A1-Bescheinigung kann Rückwirkung entfalten

Ferner stellt der EuGH fest, dass eine A1-Bescheinigung Rückwirkung entfalten könne, auch wenn zum Zeitpunkt ihrer Ausstellung der zuständige Träger des Mitgliedstaats, in dem die Tätigkeit ausgeübt werde (Österreich), bereits entschieden habe, dass der betreffende Arbeitnehmer der Pflichtversicherung dieses Mitgliedstaats unterliegt.

Grundsätzlich Sozialversicherungssystem am Arbeitsort maßgeblich

Darüber hinaus kommt der EuGH zu dem Ergebnis, dass ein entsandter Arbeitnehmer, der einen von einem anderen Arbeitgeber entsandten Arbeitnehmer ablöst, nicht weiterhin den Rechtsvorschriften des Mitgliedstaats unterliegen könne, in dem sein Arbeitgeber gewöhnlich tätig sei. Denn in der Regel unterliege ein Arbeitnehmer dem System der sozialen Sicherheit des Mitgliedstaats, in dem er arbeite, um insbesondere die Gleichbehandlung aller im Hoheitsgebiet eines Mitgliedstaats erwerbstätigen Personen am besten zu gewährleisten.

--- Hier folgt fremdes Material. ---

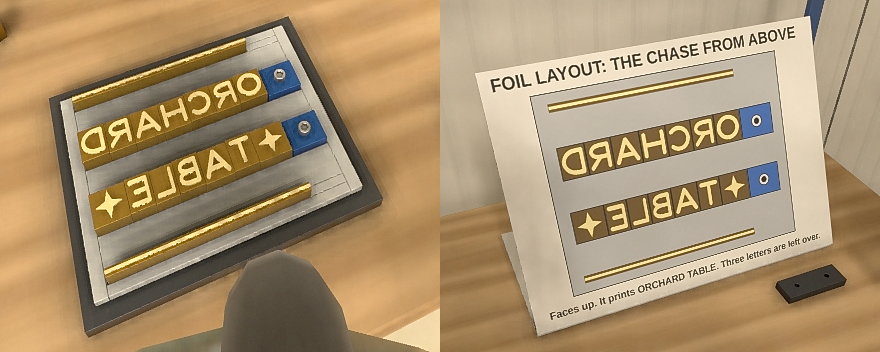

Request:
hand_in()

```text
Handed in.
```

Keine Ausnahme bei ablösenden Entsendearbeitnehmern

Nur unter bestimmten Umständen habe der Unionsgesetzgeber die Möglichkeit vorgesehen, dass ein entsandter Arbeitnehmer weiterhin dem System der sozialen Sicherheit des Mitgliedstaats unterliegt, in dem sein Arbeitgeber gewöhnlich tätig sei. Ausgeschlossen habe der Verordnungsgeber diese Möglichkeit, wenn der entsandte Arbeitnehmer eine andere Person ablöst. Ein solcher Fall liege vor, wenn ein von einem Arbeitgeber zur Ausführung einer Arbeit in einen anderen Mitgliedstaat entsandter Arbeitnehmer dort einen anderen, von einem anderen Arbeitgeber entsandten Arbeitnehmer ablöst. Dabei spiele es keine Rolle, ob die Arbeitgeber der beiden betreffenden Arbeitnehmer ihren Sitz im selben Mitgliedstaat haben oder ob zwischen ihnen personelle oder organisatorische Verflechtungen bestehen.

EuGH, Urteil vom 06.09.2018 - C-527/16

Redaktion beck-aktuell, 6. September 2018.